20 May 2016
One of the UK’s most distinguished chefs, Sat Bains, gave West Nottinghamshire College students a taste of what it takes to succeed in the restaurant business.
The two Michelin-star Chef Patron spoke to trainee chefs and aspiring hospitality professionals about the route towards a rewarding career, saying:
“There is no such thing as a fast-track. Develop your skills and set yourselves five-year and ten-year plans.”

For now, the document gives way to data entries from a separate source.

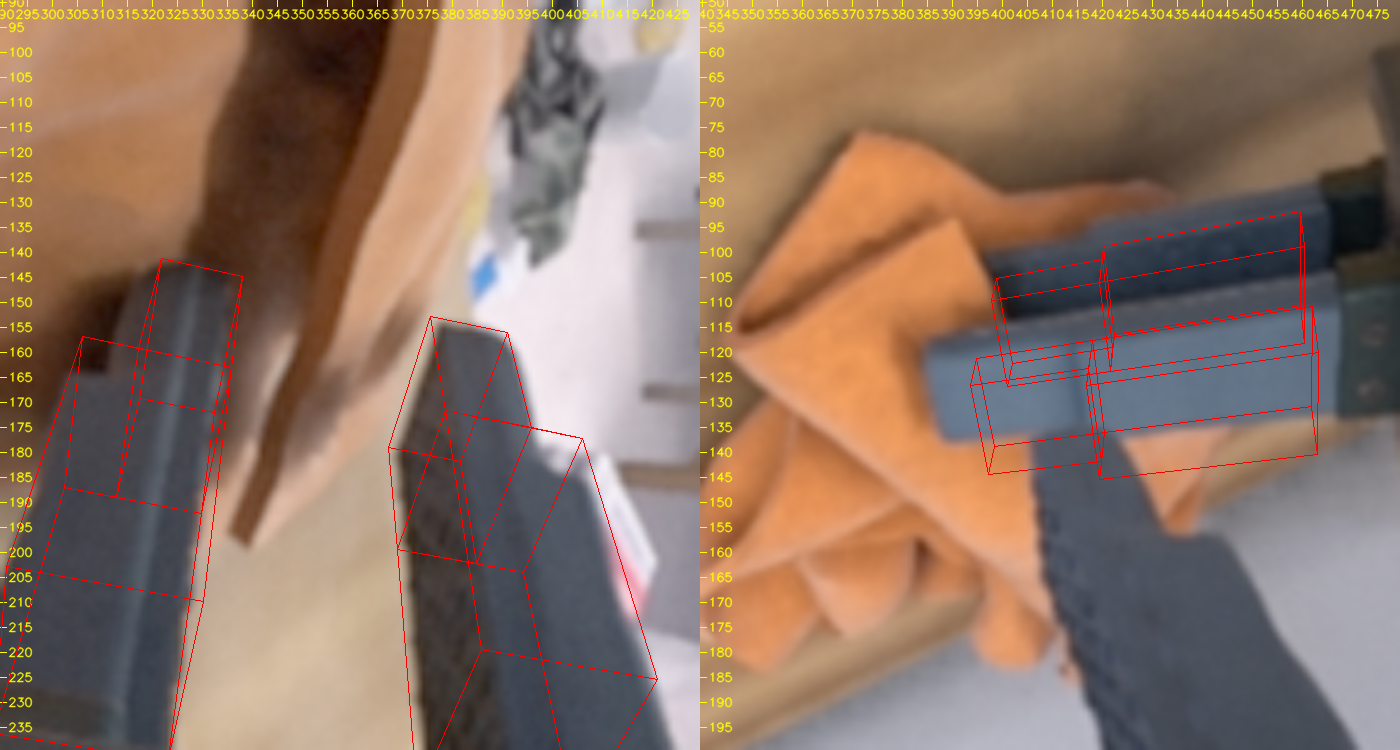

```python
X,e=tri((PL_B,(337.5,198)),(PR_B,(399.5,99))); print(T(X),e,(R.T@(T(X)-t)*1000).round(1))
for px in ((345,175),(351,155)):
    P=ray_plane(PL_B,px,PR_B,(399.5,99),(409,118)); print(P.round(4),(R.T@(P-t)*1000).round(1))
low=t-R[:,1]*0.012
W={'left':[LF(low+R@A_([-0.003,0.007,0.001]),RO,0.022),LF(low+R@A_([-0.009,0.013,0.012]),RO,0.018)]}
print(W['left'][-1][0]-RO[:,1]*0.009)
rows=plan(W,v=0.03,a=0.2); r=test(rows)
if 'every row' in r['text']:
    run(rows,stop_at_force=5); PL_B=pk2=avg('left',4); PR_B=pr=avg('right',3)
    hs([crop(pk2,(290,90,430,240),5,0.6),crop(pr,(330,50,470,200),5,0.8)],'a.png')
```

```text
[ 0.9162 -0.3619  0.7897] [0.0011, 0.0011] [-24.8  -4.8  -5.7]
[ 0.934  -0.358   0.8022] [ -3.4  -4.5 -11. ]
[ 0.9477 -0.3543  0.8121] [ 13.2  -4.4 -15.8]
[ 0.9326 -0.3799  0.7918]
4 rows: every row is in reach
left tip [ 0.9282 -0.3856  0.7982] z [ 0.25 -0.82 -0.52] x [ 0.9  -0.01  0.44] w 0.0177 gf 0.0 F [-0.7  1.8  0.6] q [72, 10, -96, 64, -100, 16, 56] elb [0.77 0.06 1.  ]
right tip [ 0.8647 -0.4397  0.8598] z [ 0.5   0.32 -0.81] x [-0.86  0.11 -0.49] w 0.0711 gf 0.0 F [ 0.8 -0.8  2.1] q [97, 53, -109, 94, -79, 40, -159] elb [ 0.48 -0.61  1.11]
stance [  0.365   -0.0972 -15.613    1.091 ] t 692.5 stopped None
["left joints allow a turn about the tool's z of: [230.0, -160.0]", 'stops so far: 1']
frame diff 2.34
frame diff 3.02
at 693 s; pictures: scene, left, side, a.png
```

His advice came courtesy of a question-and-answer session with a group of 40 students on the college’s culinary skills, professional cookery, and hospitality supervision and leadership diploma courses.

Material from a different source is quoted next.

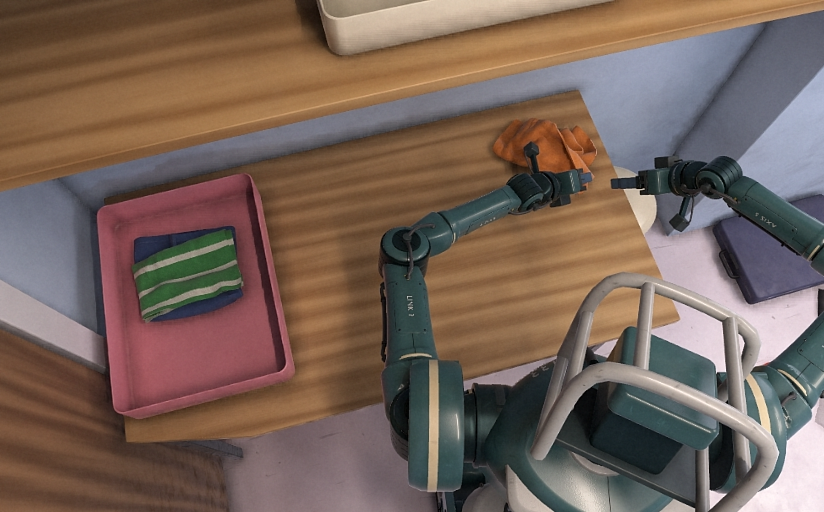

The celebrated culinary figure told students how he entered the industry on the back of a college education – and gave tips on how they could achieve their own ambitions.
Toni King, 31, from Kirkby-in-Ashfield, who studies the Level 2 Diploma in Culinary Skills, said:
“It was amazing to have somebody of Sat’s stature come into college and share his experience with us.
“Sat really inspires me and he’s somebody I look-up to. He’s reached a level that I want to be at in the future and because he started out like us, it shows that if he can do it, we can too – and that gives me the strength to want to succeed.”
Jay Tyler-Watson, 19, from Mansfield, who studies the Level 3 Diploma in Hospitality Leadership and Supervision, said:
“I was lucky enough to meet Sat last year when he came to college, so it was nice to hear how he’s progressed and learn some new things.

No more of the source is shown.